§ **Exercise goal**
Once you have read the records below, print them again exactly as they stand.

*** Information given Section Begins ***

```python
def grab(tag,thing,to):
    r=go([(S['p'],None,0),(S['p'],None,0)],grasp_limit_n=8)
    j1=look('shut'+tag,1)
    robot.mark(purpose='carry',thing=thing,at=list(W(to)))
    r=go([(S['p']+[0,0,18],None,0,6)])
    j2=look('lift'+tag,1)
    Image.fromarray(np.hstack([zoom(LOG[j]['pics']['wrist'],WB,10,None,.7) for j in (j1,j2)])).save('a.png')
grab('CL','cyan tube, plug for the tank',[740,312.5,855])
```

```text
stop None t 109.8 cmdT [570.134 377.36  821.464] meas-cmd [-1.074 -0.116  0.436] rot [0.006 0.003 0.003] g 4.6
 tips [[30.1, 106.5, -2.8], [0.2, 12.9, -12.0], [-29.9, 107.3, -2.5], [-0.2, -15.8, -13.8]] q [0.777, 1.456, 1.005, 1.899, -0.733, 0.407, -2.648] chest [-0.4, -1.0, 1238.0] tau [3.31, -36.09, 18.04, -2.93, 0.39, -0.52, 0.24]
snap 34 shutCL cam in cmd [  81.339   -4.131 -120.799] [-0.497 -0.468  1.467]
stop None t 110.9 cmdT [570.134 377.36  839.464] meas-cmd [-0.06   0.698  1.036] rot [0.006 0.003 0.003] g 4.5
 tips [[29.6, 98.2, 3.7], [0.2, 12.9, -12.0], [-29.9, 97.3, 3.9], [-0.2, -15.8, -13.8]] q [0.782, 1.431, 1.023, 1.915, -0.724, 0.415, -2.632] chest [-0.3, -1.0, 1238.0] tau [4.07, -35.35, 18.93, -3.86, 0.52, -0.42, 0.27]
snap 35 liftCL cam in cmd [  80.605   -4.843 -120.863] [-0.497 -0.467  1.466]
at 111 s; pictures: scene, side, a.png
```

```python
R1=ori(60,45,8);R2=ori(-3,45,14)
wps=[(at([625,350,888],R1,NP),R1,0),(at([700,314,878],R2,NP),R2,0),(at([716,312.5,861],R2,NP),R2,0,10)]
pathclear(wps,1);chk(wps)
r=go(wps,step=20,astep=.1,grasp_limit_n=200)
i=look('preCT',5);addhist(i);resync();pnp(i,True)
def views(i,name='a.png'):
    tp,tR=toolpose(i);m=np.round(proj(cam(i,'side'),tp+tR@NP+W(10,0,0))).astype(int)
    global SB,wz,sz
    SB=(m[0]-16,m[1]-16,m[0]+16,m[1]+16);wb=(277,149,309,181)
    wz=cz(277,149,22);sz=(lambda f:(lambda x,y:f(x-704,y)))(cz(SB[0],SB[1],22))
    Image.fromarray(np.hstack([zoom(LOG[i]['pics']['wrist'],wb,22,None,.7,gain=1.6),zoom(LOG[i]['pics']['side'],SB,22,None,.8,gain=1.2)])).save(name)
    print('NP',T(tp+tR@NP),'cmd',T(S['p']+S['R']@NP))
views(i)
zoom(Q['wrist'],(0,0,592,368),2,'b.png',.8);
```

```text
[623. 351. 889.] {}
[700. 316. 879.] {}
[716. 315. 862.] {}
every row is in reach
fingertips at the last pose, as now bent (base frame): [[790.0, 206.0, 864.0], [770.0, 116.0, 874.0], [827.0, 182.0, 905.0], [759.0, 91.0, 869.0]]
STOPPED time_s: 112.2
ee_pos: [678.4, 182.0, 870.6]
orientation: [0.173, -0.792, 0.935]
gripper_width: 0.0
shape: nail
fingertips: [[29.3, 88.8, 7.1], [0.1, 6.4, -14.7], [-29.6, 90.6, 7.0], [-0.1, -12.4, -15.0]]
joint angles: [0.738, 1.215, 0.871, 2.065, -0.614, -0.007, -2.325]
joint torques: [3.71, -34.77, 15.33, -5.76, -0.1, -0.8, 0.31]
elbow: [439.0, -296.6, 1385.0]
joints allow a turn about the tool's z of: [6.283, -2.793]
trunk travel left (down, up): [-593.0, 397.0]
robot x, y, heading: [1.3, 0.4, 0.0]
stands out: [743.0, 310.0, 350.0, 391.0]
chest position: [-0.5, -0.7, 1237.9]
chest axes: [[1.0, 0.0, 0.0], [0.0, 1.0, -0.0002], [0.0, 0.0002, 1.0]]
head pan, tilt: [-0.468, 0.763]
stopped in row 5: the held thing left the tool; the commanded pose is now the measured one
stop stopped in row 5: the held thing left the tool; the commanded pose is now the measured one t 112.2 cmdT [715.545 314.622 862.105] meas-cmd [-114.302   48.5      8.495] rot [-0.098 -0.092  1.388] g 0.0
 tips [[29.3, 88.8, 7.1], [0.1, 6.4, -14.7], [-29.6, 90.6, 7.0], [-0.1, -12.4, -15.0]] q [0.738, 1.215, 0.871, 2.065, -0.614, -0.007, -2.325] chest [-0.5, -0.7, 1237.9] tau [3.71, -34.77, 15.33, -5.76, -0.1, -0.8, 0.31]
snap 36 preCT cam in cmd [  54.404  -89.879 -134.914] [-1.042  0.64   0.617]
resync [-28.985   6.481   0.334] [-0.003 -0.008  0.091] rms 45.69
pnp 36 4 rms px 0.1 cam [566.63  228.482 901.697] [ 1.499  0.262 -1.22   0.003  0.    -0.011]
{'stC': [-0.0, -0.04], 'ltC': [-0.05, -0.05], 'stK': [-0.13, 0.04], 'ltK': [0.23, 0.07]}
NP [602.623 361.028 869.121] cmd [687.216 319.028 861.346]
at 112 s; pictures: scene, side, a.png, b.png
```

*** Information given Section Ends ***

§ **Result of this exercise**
```python
def grab(tag,thing,to):
    r=go([(S['p'],None,0),(S['p'],None,0)],grasp_limit_n=8)
    j1=look('shut'+tag,1)
    robot.mark(purpose='carry',thing=thing,at=list(W(to)))
    r=go([(S['p']+[0,0,18],None,0,6)])
    j2=look('lift'+tag,1)
    Image.fromarray(np.hstack([zoom(LOG[j]['pics']['wrist'],WB,10,None,.7) for j in (j1,j2)])).save('a.png')
grab('CL','cyan tube, plug for the tank',[740,312.5,855])
```

```text
stop None t 109.8 cmdT [570.134 377.36  821.464] meas-cmd [-1.074 -0.116  0.436] rot [0.006 0.003 0.003] g 4.6
 tips [[30.1, 106.5, -2.8], [0.2, 12.9, -12.0], [-29.9, 107.3, -2.5], [-0.2, -15.8, -13.8]] q [0.777, 1.456, 1.005, 1.899, -0.733, 0.407, -2.648] chest [-0.4, -1.0, 1238.0] tau [3.31, -36.09, 18.04, -2.93, 0.39, -0.52, 0.24]
snap 34 shutCL cam in cmd [  81.339   -4.131 -120.799] [-0.497 -0.468  1.467]
stop None t 110.9 cmdT [570.134 377.36  839.464] meas-cmd [-0.06   0.698  1.036] rot [0.006 0.003 0.003] g 4.5
 tips [[29.6, 98.2, 3.7], [0.2, 12.9, -12.0], [-29.9, 97.3, 3.9], [-0.2, -15.8, -13.8]] q [0.782, 1.431, 1.023, 1.915, -0.724, 0.415, -2.632] chest [-0.3, -1.0, 1238.0] tau [4.07, -35.35, 18.93, -3.86, 0.52, -0.42, 0.27]
snap 35 liftCL cam in cmd [  80.605   -4.843 -120.863] [-0.497 -0.467  1.466]
at 111 s; pictures: scene, side, a.png
```

```python
R1=ori(60,45,8);R2=ori(-3,45,14)
wps=[(at([625,350,888],R1,NP),R1,0),(at([700,314,878],R2,NP),R2,0),(at([716,312.5,861],R2,NP),R2,0,10)]
pathclear(wps,1);chk(wps)
r=go(wps,step=20,astep=.1,grasp_limit_n=200)
i=look('preCT',5);addhist(i);resync();pnp(i,True)
def views(i,name='a.png'):
    tp,tR=toolpose(i);m=np.round(proj(cam(i,'side'),tp+tR@NP+W(10,0,0))).astype(int)
    global SB,wz,sz
    SB=(m[0]-16,m[1]-16,m[0]+16,m[1]+16);wb=(277,149,309,181)
    wz=cz(277,149,22);sz=(lambda f:(lambda x,y:f(x-704,y)))(cz(SB[0],SB[1],22))
    Image.fromarray(np.hstack([zoom(LOG[i]['pics']['wrist'],wb,22,None,.7,gain=1.6),zoom(LOG[i]['pics']['side'],SB,22,None,.8,gain=1.2)])).save(name)
    print('NP',T(tp+tR@NP),'cmd',T(S['p']+S['R']@NP))
views(i)
zoom(Q['wrist'],(0,0,592,368),2,'b.png',.8);
```

```text
[623. 351. 889.] {}
[700. 316. 879.] {}
[716. 315. 862.] {}
every row is in reach
fingertips at the last pose, as now bent (base frame): [[790.0, 206.0, 864.0], [770.0, 116.0, 874.0], [827.0, 182.0, 905.0], [759.0, 91.0, 869.0]]
STOPPED time_s: 112.2
ee_pos: [678.4, 182.0, 870.6]
orientation: [0.173, -0.792, 0.935]
gripper_width: 0.0
shape: nail
fingertips: [[29.3, 88.8, 7.1], [0.1, 6.4, -14.7], [-29.6, 90.6, 7.0], [-0.1, -12.4, -15.0]]
joint angles: [0.738, 1.215, 0.871, 2.065, -0.614, -0.007, -2.325]
joint torques: [3.71, -34.77, 15.33, -5.76, -0.1, -0.8, 0.31]
elbow: [439.0, -296.6, 1385.0]
joints allow a turn about the tool's z of: [6.283, -2.793]
trunk travel left (down, up): [-593.0, 397.0]
robot x, y, heading: [1.3, 0.4, 0.0]
stands out: [743.0, 310.0, 350.0, 391.0]
chest position: [-0.5, -0.7, 1237.9]
chest axes: [[1.0, 0.0, 0.0], [0.0, 1.0, -0.0002], [0.0, 0.0002, 1.0]]
head pan, tilt: [-0.468, 0.763]
stopped in row 5: the held thing left the tool; the commanded pose is now the measured one
stop stopped in row 5: the held thing left the tool; the commanded pose is now the measured one t 112.2 cmdT [715.545 314.622 862.105] meas-cmd [-114.302   48.5      8.495] rot [-0.098 -0.092  1.388] g 0.0
 tips [[29.3, 88.8, 7.1], [0.1, 6.4, -14.7], [-29.6, 90.6, 7.0], [-0.1, -12.4, -15.0]] q [0.738, 1.215, 0.871, 2.065, -0.614, -0.007, -2.325] chest [-0.5, -0.7, 1237.9] tau [3.71, -34.77, 15.33, -5.76, -0.1, -0.8, 0.31]
snap 36 preCT cam in cmd [  54.404  -89.879 -134.914] [-1.042  0.64   0.617]
resync [-28.985   6.481   0.334] [-0.003 -0.008  0.091] rms 45.69
pnp 36 4 rms px 0.1 cam [566.63  228.482 901.697] [ 1.499  0.262 -1.22   0.003  0.    -0.011]
{'stC': [-0.0, -0.04], 'ltC': [-0.05, -0.05], 'stK': [-0.13, 0.04], 'ltK': [0.23, 0.07]}
NP [602.623 361.028 869.121] cmd [687.216 319.028 861.346]
at 112 s; pictures: scene, side, a.png, b.png
```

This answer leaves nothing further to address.